La
historia de Geoffrey Calmest me fue referida hace algunos años en un bar. Quien
me la contó, el ya muerto Natanael Zuviría, me dijo: “Sé que vas a desgraciar la
veracidad de los hechos con tus alardes de literato de poca monta”. De todos modos,
tal vez más por el alcohol que por el orgullo de contar la historia, comenzó el
relato que ahora trato de reproducir.
Nacido
en una casa del barrio de Maplewood en Rochester, Nueva York, Geoffrey Calmest
llegó a ser conocido (quizás el término sea superlativo) como “el asesino
mesmerista”.
Calmest
nació en 1908, precisamente el 17 de septiembre, un día después de que fuera
fundada la General Motors (el dato sólo cumple la función de contextualizar).
Durante
sus años de escuela fue un estudiante aplicado en el campo de las matemáticas y
llegó a redactar un ensayo en el que aseguraba que se podía sacar generala con
una efectividad del cien por ciento dependiendo de cómo se colocasen los dados
en el cubilete y de ciertos movimientos con la mano. El ensayo, junto al resto
de sus cosas, se ha perdido.
Cuando
cumplió los 19 años. Dos caminos esperaban a Calmest: la universidad o trabajar
en la Cunningham Car Company
junto a su padre. No eligió ninguna de esas rutas sino, más bien, se embarcó en
una empresa más temeraria (hay quienes dicen que la temeridad es una forma de
la estupidez): las apuestas. Sus armas: su intelecto y los dados. (Cuando
Zuviría me contaba esto me pidió que omita cualquier tipo de alusión a los
dados y la divinidad).
Los veintiún puntos negros de un dado son
distintos si se los mira con atención.
Geoffrey Calmest llegó a amasar una
considerable fortuna jugando a los dados. Después de todo los juegos de azar se
tratan de ganar sin dar nada a cambio. Y Calmest no dio nada. Salvo la vez que,
para salvar su vida (Zuviría dijo su culo) tuvo que besar un anillo.

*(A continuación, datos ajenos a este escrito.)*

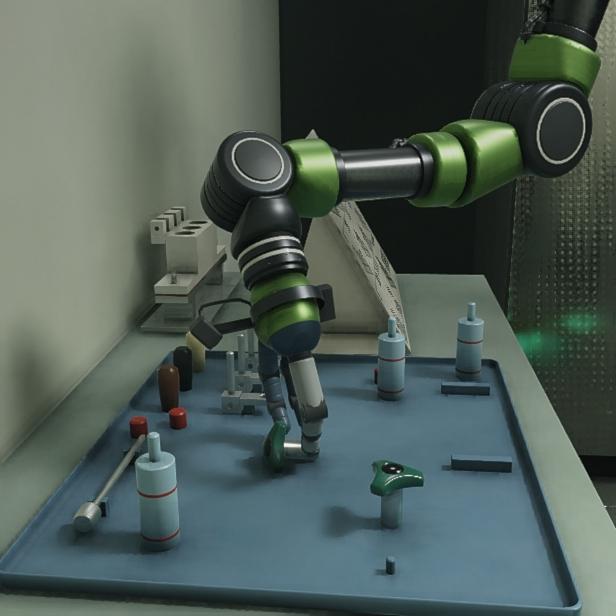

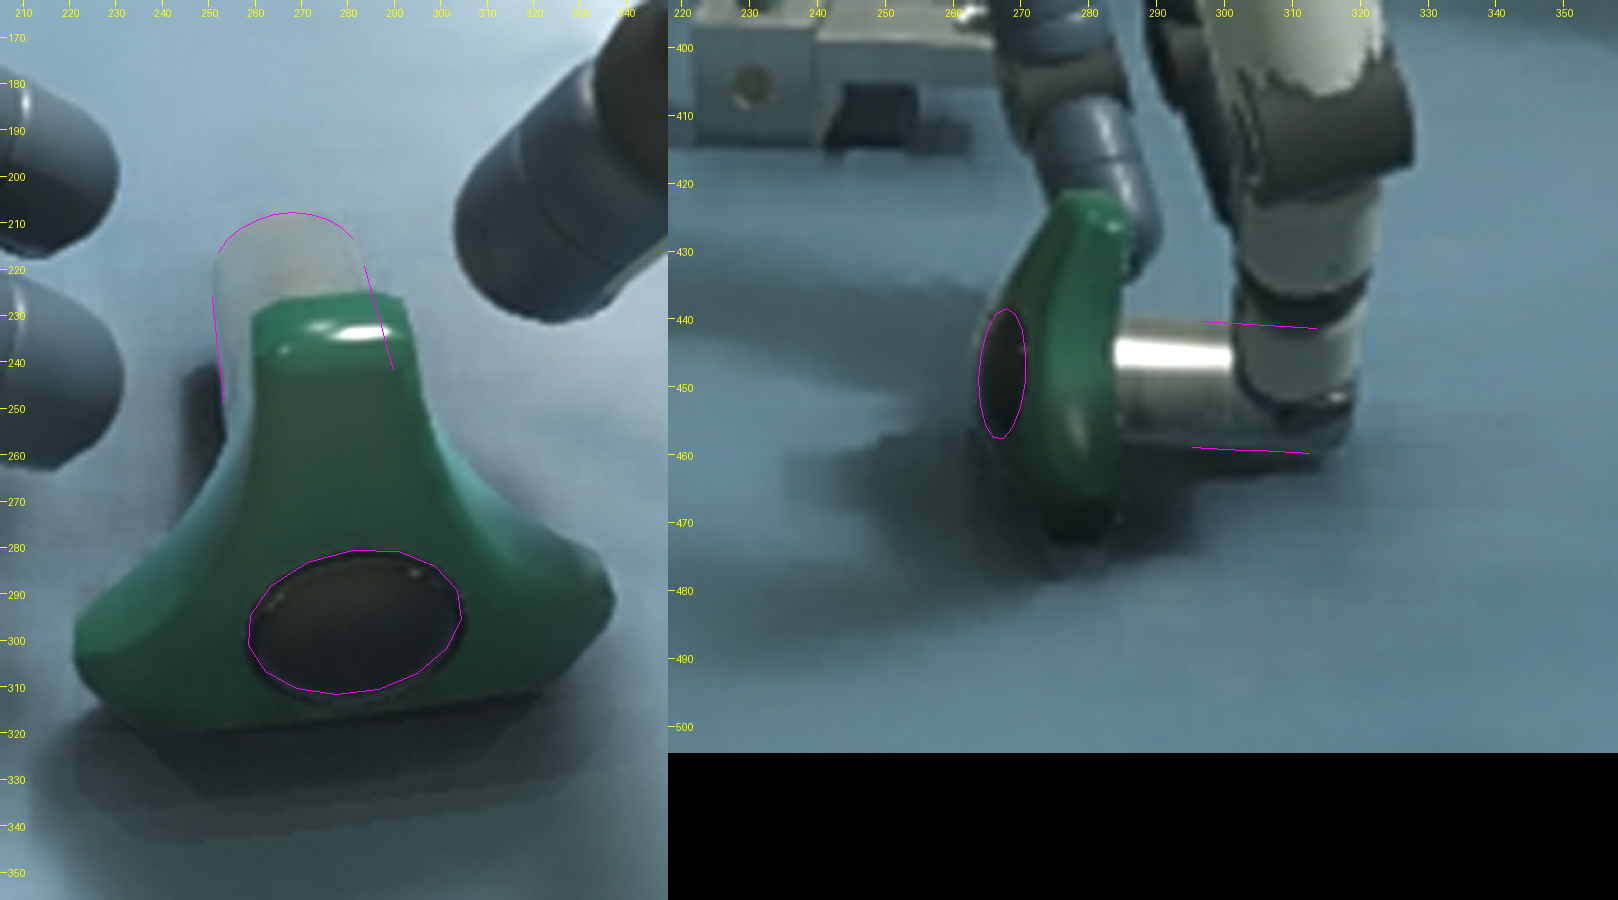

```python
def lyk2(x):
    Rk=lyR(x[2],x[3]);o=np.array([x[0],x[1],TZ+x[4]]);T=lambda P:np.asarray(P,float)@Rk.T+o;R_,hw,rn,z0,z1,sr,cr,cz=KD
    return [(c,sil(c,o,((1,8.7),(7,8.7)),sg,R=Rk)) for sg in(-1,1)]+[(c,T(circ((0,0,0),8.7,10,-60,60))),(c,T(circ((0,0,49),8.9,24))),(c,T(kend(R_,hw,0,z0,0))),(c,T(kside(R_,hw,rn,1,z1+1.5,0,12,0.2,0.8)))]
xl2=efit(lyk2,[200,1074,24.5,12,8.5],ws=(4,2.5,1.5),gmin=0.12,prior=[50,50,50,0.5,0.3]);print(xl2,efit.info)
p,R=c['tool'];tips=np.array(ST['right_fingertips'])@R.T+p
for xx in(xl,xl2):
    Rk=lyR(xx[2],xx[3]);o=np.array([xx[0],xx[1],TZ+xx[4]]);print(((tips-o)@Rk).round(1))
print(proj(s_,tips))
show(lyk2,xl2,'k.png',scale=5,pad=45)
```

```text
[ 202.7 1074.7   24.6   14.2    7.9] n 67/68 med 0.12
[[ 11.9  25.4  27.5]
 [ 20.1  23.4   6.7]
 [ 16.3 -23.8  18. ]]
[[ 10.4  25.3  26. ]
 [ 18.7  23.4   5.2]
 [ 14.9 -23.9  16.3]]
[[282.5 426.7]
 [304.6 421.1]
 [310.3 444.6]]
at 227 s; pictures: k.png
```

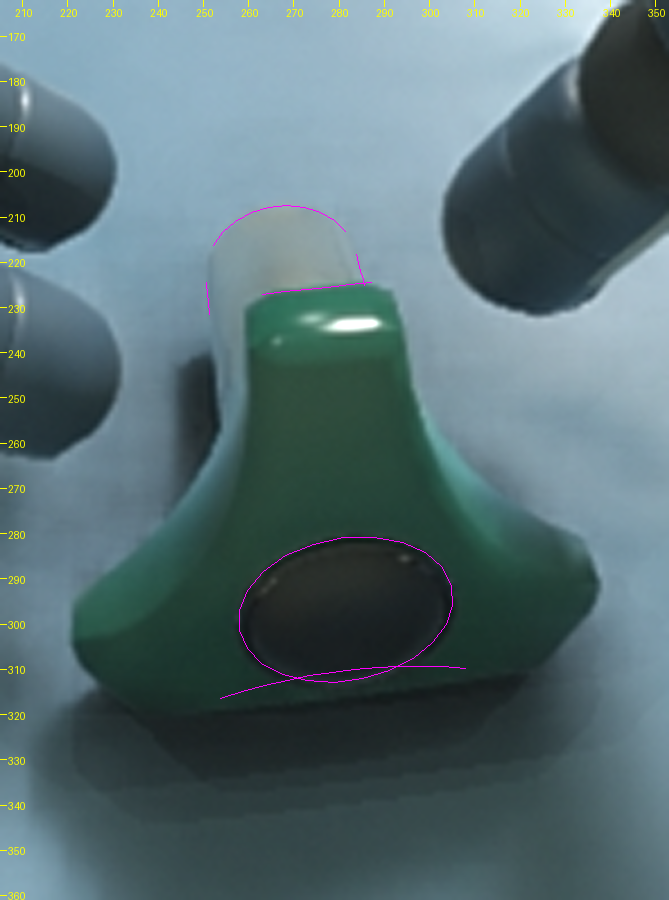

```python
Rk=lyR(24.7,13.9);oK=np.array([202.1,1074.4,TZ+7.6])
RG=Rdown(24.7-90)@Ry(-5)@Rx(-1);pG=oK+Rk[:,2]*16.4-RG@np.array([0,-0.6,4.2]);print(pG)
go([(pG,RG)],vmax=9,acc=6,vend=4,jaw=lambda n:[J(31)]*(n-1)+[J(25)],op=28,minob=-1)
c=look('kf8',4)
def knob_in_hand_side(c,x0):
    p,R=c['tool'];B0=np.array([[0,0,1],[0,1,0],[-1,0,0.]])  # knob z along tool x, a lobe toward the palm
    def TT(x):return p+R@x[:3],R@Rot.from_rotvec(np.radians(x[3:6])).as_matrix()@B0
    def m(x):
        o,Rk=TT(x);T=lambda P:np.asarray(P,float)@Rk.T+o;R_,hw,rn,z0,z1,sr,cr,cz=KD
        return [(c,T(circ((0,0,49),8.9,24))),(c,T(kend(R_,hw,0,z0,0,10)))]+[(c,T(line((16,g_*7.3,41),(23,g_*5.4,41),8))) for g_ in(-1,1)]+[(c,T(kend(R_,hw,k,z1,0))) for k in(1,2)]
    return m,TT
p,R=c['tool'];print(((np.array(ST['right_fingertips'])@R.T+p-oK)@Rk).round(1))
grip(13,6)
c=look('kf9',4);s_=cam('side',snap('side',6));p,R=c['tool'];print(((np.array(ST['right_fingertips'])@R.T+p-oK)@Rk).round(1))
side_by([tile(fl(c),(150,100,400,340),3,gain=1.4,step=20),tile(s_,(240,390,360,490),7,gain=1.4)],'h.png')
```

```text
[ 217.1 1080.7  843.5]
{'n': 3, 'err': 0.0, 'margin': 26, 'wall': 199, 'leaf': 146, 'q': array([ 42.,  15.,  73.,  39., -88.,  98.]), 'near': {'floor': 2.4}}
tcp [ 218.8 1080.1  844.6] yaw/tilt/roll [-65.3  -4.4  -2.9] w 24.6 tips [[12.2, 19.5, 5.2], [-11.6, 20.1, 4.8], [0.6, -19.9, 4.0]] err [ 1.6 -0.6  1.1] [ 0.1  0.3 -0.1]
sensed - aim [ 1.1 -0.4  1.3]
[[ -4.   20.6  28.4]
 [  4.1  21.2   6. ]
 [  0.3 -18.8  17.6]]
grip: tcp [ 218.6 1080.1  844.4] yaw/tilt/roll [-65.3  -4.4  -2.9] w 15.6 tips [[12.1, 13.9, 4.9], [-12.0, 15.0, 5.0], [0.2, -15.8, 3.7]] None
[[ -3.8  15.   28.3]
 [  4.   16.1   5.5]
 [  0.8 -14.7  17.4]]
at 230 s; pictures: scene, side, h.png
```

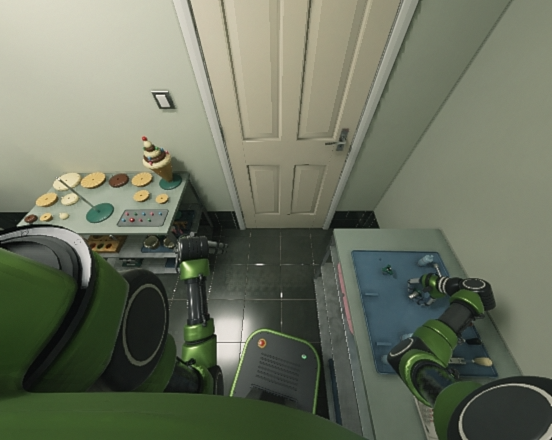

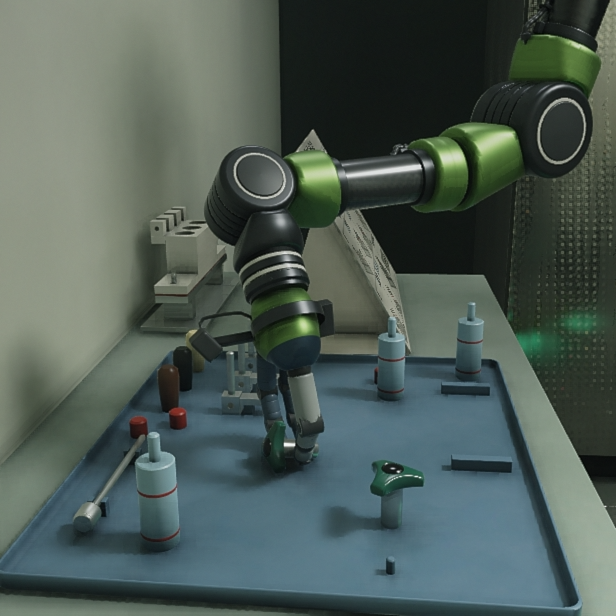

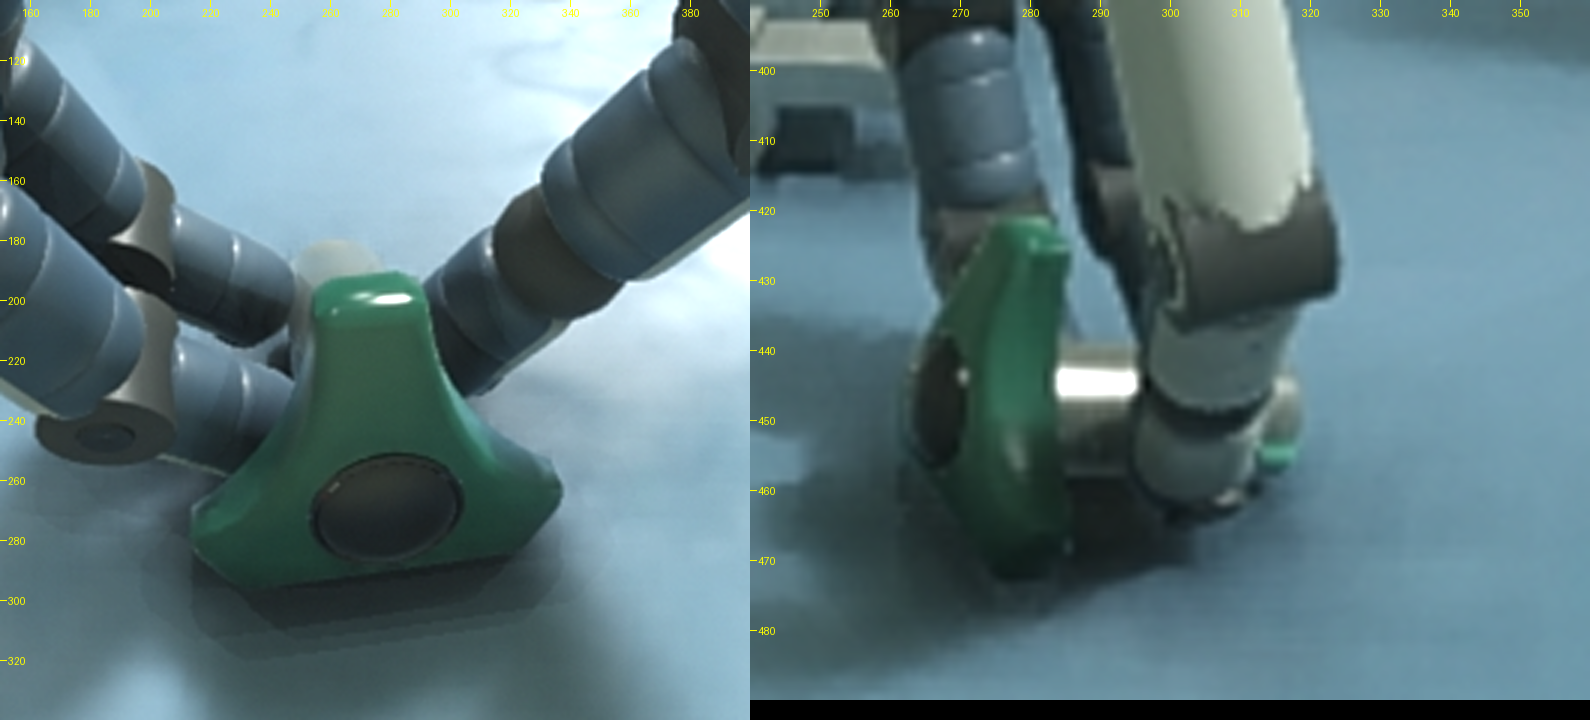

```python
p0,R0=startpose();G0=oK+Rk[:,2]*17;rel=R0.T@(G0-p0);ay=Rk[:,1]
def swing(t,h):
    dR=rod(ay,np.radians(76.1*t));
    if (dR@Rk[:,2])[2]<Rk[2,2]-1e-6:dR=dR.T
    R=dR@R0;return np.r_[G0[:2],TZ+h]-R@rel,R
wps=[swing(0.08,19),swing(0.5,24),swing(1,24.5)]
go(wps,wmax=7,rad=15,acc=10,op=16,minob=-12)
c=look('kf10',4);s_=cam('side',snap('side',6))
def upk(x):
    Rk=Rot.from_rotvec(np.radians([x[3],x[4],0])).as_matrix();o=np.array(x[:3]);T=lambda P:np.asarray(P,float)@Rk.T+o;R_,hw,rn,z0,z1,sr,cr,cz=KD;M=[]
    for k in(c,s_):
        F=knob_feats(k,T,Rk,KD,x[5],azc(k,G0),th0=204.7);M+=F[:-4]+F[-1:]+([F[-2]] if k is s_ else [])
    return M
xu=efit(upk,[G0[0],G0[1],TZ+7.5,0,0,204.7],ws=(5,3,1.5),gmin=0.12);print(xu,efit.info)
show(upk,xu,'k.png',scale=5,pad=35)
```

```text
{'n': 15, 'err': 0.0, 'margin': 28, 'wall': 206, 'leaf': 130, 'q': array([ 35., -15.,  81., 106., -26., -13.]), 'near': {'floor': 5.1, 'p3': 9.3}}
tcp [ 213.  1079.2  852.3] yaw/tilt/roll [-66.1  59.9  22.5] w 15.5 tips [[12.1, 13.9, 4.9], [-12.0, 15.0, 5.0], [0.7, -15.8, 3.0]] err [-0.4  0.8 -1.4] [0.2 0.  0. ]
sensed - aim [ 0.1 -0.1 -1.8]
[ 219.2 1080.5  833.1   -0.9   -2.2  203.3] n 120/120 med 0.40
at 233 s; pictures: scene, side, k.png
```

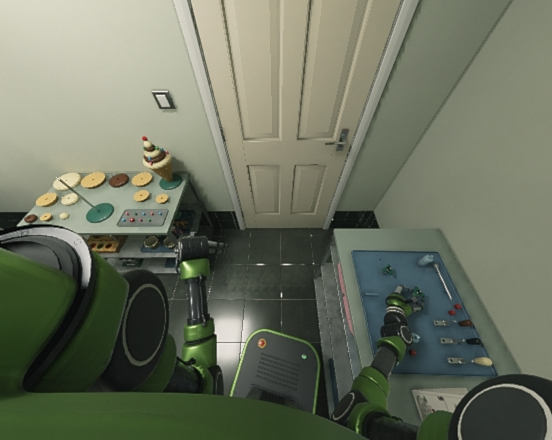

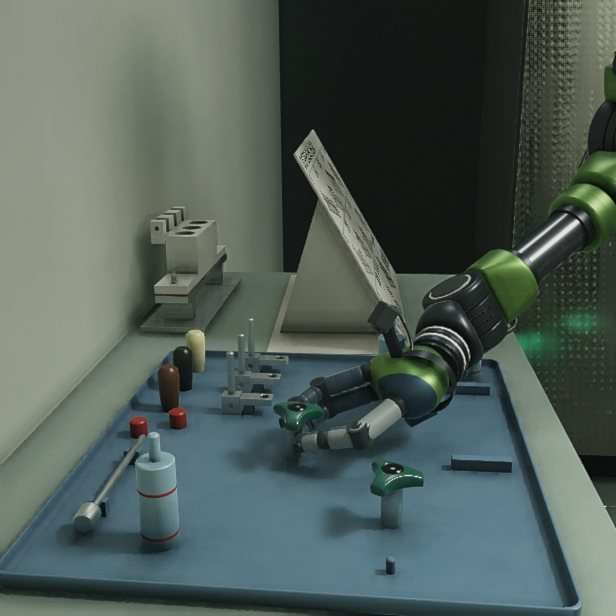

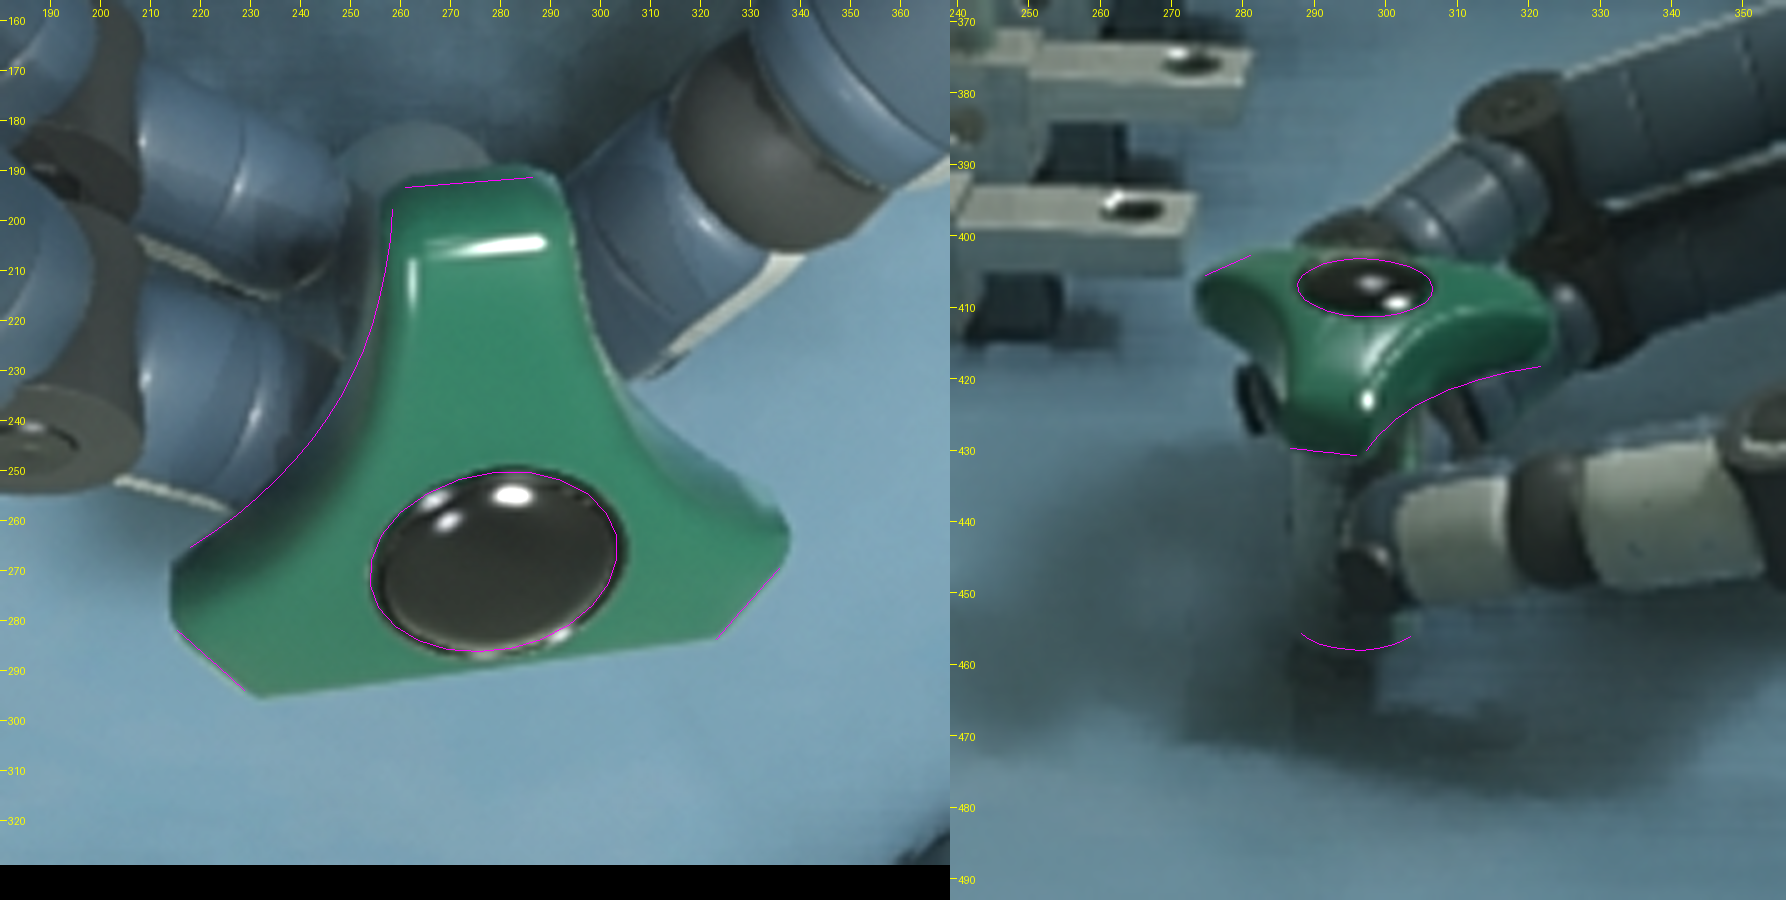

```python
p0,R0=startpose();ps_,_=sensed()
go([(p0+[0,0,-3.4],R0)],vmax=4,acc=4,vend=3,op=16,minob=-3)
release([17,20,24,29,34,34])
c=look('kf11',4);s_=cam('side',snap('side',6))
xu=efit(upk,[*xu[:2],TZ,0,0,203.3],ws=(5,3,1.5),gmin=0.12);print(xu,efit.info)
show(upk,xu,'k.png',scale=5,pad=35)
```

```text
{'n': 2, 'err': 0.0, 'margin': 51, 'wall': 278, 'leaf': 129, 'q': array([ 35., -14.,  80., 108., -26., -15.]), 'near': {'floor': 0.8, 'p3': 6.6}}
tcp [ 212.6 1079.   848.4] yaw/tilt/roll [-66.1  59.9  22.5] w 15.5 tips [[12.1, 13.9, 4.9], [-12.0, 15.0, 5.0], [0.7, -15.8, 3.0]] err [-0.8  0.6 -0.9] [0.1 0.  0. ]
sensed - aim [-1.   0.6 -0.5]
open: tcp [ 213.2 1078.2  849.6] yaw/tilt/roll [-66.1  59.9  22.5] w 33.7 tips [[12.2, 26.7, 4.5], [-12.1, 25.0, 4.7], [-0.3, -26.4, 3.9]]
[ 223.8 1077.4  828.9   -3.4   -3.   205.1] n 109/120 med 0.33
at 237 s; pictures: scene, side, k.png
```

Pero la suerte no es amiga de la repetición y,
para Calmest, de un día para el otro comenzó a volverse turbia. Los cubos
punteados ya no caían a su favor y el dinero se le escapaba de las manos como
pelos de panadero.
Tuvo que abandonar Nueva York. Su destino:
Argentina. (Zuviría me dijo que evitase a toda costa relacionar este hecho con
cierta costumbre narrativa de establecer que los personajes en problemas huyen
a Sudamérica).
Era el año 1937, segundo mandato de Roosevelt.
Calmest se radicó en Buenos Aires y a los 6
meses ya vivía en concubinato con una chica doce años más joven, Ofelia. Al
poco tiempo llegó el unigénito Lincoln N. Calmest.
La situación empujaba a nuestro protagonista a
conseguir trabajo, o alguna otra entrada de dinero. Tanteó los dados en su
bolsillo, pero descartó la idea. ¿Qué podía hacer un hombre sin experiencia
alguna en el ámbito laboral?
Un libro que llegó a sus manos le planteó la
idea que lo llevaría a convertirse en lo que luego fue. Se trata de “La guarida
del Gusano Blanco”, de Bram Stoker. Una novela de terror en cuyas páginas Stoker hablaba del mesmerismo usado para hacer el mal.
El pensamiento de Calmest bien pudo leerse de
esta manera: ”Puedo usar esto para manipular a las personas y robarles el
dinero”.
Pues bien, así sucedió, al principio, una vez
que hubo aprendido los rudimentos del mesmerismo. Pero cierta noche, en que
jugaba con la voluntad de un farmacéutico se preguntó hasta dónde podía llevar
lo que estaba haciendo. Así que, sin pensarlo dos veces, le dijo al pobre
boticario: “mátese”.
“Mátese”. Quince personas fueron las que
escucharon esa última palabra.
Geoffrey Calmest doblegaba las voluntades de
sus víctimas que quedaban a su merced. Los desafortunados entraban en un estado
de enajenación autómata. El asesino los magnetizaba hacia su propio arbitrio.
Luego, daba la orden fatal. Insoslayable.
-¿Cómo lograron apresarlo? Si es que lo
hicieron.-Le pregunté a Zuviría.
-Para vencer a una mente se necesita una más
poderosa. Esa mente fue su hijo, Lincoln Nathaniel Calmest Zuviría.